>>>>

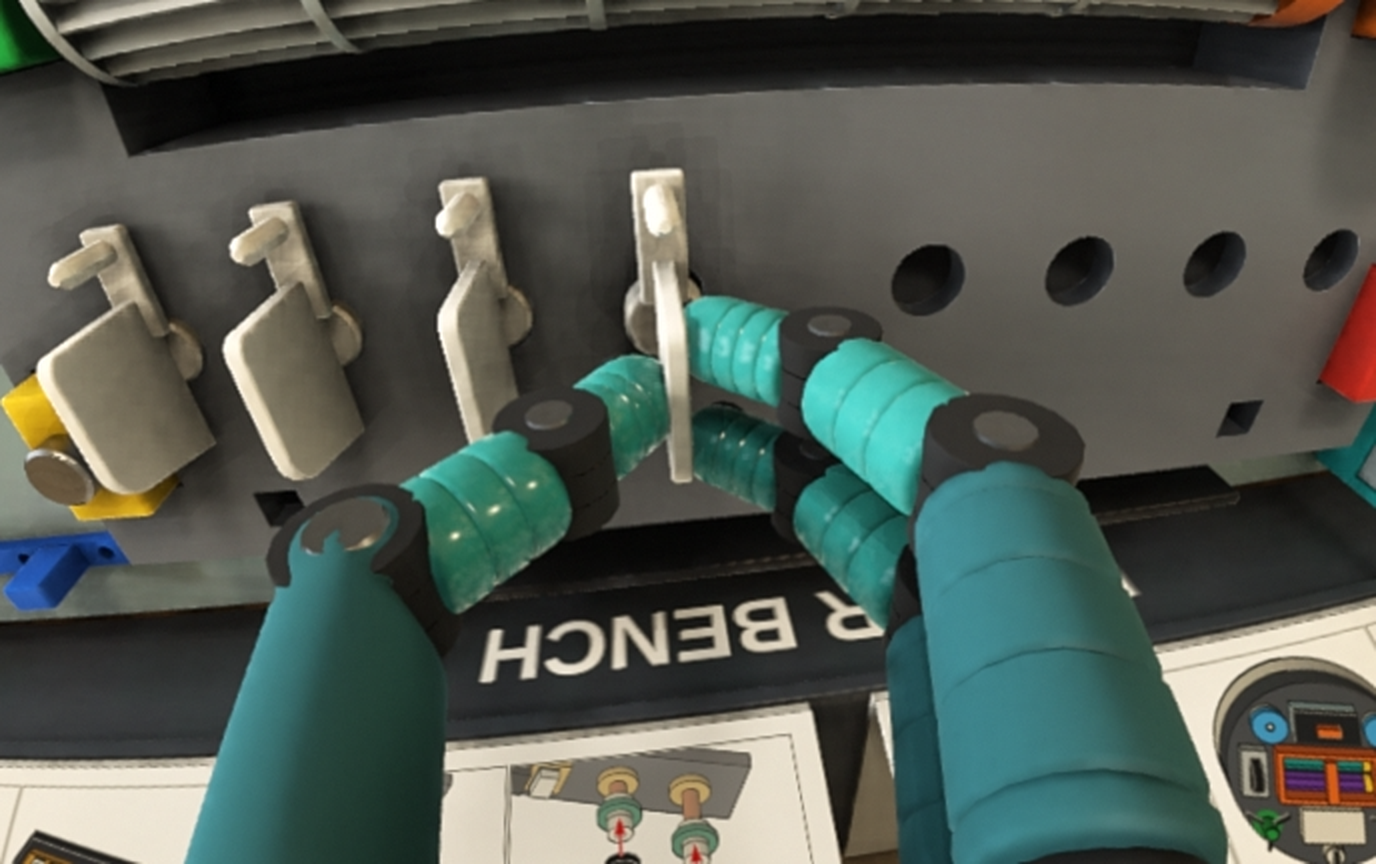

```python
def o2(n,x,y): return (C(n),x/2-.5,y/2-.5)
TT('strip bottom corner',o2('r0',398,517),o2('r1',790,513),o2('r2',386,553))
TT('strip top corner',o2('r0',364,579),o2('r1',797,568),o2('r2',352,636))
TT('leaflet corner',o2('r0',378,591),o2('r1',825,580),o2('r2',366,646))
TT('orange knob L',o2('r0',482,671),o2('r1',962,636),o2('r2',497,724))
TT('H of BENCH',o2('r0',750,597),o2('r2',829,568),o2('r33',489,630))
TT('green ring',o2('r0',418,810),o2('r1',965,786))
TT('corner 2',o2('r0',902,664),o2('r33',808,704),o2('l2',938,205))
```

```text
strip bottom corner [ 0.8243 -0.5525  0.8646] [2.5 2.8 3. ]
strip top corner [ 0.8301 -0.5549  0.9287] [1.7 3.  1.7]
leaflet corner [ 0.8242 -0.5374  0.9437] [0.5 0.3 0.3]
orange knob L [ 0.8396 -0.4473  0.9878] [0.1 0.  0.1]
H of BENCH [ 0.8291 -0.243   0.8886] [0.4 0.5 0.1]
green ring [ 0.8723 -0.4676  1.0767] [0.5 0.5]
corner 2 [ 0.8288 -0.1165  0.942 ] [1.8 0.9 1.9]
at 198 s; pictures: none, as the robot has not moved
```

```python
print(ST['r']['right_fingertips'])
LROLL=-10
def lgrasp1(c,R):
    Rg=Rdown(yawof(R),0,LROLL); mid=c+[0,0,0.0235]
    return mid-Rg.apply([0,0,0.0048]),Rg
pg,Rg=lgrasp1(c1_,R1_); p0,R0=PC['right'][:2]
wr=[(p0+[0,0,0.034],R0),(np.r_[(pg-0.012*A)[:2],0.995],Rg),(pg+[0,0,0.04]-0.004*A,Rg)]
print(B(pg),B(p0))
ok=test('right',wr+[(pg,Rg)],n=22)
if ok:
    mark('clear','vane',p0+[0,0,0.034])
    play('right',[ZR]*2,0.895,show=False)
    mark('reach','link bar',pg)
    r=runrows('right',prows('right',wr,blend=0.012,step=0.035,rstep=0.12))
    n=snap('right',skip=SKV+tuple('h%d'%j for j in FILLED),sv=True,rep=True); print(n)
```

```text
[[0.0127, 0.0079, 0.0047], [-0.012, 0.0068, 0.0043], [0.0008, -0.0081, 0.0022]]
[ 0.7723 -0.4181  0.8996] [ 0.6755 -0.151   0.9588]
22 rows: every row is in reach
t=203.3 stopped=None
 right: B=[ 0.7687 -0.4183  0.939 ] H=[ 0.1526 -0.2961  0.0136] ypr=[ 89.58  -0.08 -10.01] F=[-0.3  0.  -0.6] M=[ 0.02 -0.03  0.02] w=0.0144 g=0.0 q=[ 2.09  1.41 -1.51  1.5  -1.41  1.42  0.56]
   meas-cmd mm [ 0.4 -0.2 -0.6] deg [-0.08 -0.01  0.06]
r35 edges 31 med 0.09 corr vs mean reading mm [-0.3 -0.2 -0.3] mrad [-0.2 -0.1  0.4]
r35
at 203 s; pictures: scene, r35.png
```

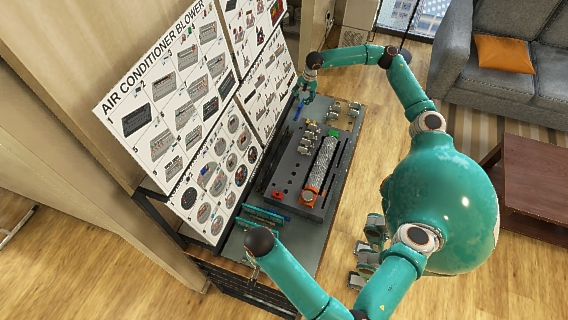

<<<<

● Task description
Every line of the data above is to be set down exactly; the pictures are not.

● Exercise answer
```python
def o2(n,x,y): return (C(n),x/2-.5,y/2-.5)
TT('strip bottom corner',o2('r0',398,517),o2('r1',790,513),o2('r2',386,553))
TT('strip top corner',o2('r0',364,579),o2('r1',797,568),o2('r2',352,636))
TT('leaflet corner',o2('r0',378,591),o2('r1',825,580),o2('r2',366,646))
TT('orange knob L',o2('r0',482,671),o2('r1',962,636),o2('r2',497,724))
TT('H of BENCH',o2('r0',750,597),o2('r2',829,568),o2('r33',489,630))
TT('green ring',o2('r0',418,810),o2('r1',965,786))
TT('corner 2',o2('r0',902,664),o2('r33',808,704),o2('l2',938,205))
```

```text
strip bottom corner [ 0.8243 -0.5525  0.8646] [2.5 2.8 3. ]
strip top corner [ 0.8301 -0.5549  0.9287] [1.7 3.  1.7]
leaflet corner [ 0.8242 -0.5374  0.9437] [0.5 0.3 0.3]
orange knob L [ 0.8396 -0.4473  0.9878] [0.1 0.  0.1]
H of BENCH [ 0.8291 -0.243   0.8886] [0.4 0.5 0.1]
green ring [ 0.8723 -0.4676  1.0767] [0.5 0.5]
corner 2 [ 0.8288 -0.1165  0.942 ] [1.8 0.9 1.9]
at 198 s; pictures: none, as the robot has not moved
```

```python
print(ST['r']['right_fingertips'])
LROLL=-10
def lgrasp1(c,R):
    Rg=Rdown(yawof(R),0,LROLL); mid=c+[0,0,0.0235]
    return mid-Rg.apply([0,0,0.0048]),Rg
pg,Rg=lgrasp1(c1_,R1_); p0,R0=PC['right'][:2]
wr=[(p0+[0,0,0.034],R0),(np.r_[(pg-0.012*A)[:2],0.995],Rg),(pg+[0,0,0.04]-0.004*A,Rg)]
print(B(pg),B(p0))
ok=test('right',wr+[(pg,Rg)],n=22)
if ok:
    mark('clear','vane',p0+[0,0,0.034])
    play('right',[ZR]*2,0.895,show=False)
    mark('reach','link bar',pg)
    r=runrows('right',prows('right',wr,blend=0.012,step=0.035,rstep=0.12))
    n=snap('right',skip=SKV+tuple('h%d'%j for j in FILLED),sv=True,rep=True); print(n)
```

```text
[[0.0127, 0.0079, 0.0047], [-0.012, 0.0068, 0.0043], [0.0008, -0.0081, 0.0022]]
[ 0.7723 -0.4181  0.8996] [ 0.6755 -0.151   0.9588]
22 rows: every row is in reach
t=203.3 stopped=None
 right: B=[ 0.7687 -0.4183  0.939 ] H=[ 0.1526 -0.2961  0.0136] ypr=[ 89.58  -0.08 -10.01] F=[-0.3  0.  -0.6] M=[ 0.02 -0.03  0.02] w=0.0144 g=0.0 q=[ 2.09  1.41 -1.51  1.5  -1.41  1.42  0.56]
   meas-cmd mm [ 0.4 -0.2 -0.6] deg [-0.08 -0.01  0.06]
r35 edges 31 med 0.09 corr vs mean reading mm [-0.3 -0.2 -0.3] mrad [-0.2 -0.1  0.4]
r35
at 203 s; pictures: scene, r35.png
```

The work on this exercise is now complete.